A B.C. botanist has differing opinions to Okanagan Falls regional district Director Ron Obirek's about Christie Memorial Park beach's short-ray aster populations, shown here in bloom.
Image Credit: SUBMITTED/ Terry McIntosh, photo by Ole Westby

A British Columbia botanist who is very familiar with the short-rayed alkali aster says Regional District of Okanagan Similkameen Okanagan Falls Director Ron Obirek doesn't have all the correct facts regarding the endangered plant growing at Christie Memorial Park, earlier this week.

The director is leading the charge in the community to have the aster eliminated from the park because its endangered status has resulted in the loss of use of several hundred feet of valuable beach frontage.

Terry McIntosh Ph.D., is a botanist with 40 years' experience in botanical research, consulting and public education. He's also been involved in preparing status reports for the Committee on the Status of Endangered Wildlife in Canada. He has extensive experience researching at-risk species and has recently been focusing his attention on at-risk plant and habitat surveys.

McIntosh says the aster’s endangered listing isn’t a whim of bureaucracy. He says in order to get a species of plant listed as endangered in Canada, a status report must be prepared before being reviewed by members of the endangered wildlife committee. If their assessment is accepted, the species is listed on the species at risk act.

“This takes years and lots of work and input from lots of people,” McIntosh said in an email yesterday, Aug. 13.

The beach isn’t overgrown with asters, as director Obirek suggests, rather, they are "scattered here and there,” he says. Nonetheless, the Christie Memorial Park beach is still the only population of asters in Canada that is healthy and large, McIntosh says.

The cordoned off area of the beach is being infiltrated with native species, not invasive plants like Director Obirek suggested, he said.

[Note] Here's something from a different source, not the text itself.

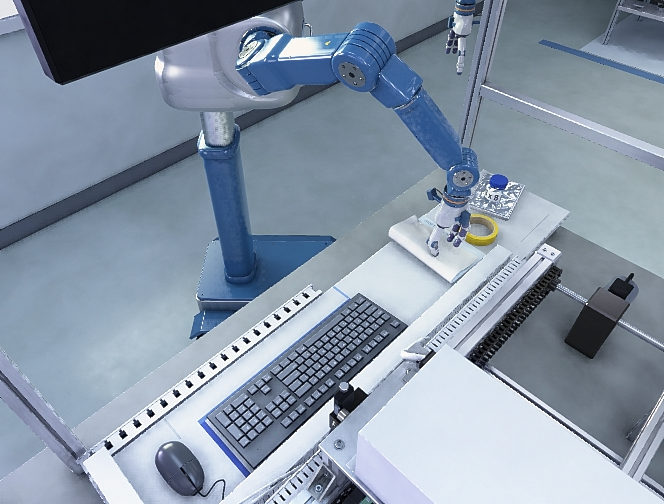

Finding more sites in the area wouldn't free up Christie Park's collection of asters. McIntosh says any more sites found in the area would be counted as a single population, as far as the endangered wildlife committee goes.

McIntosh canoed and walked the shores of Osoyoos, Vaseux and Skaha Lake over the past few years in the course of his studies, which were funded by the province. He says only one small patch of the aster was found along Osoyoos Lake.

The biologist says he hopes someone will be able to capitalize on the $500 reward offered by the Save the Aster Save the Beach Society, but wishes them luck.

The society of Okanagan Falls-based residents are offering a 'bounty' of $500 to anyone who can identify new locations for the aster.

“There is at least one common species out there that looks a lot like it, the rayless alkali aster, so I hope they also fund a botanist to confirm the identification,” he says.

One thing McIntosh does agree with Director Obirek on is the aster is not endangered in North America.

“(The endangered wildlife committee) is only concerned about Canada. The B.C. aster populations are the most northern in all its range which gives it special status genetically,” he says.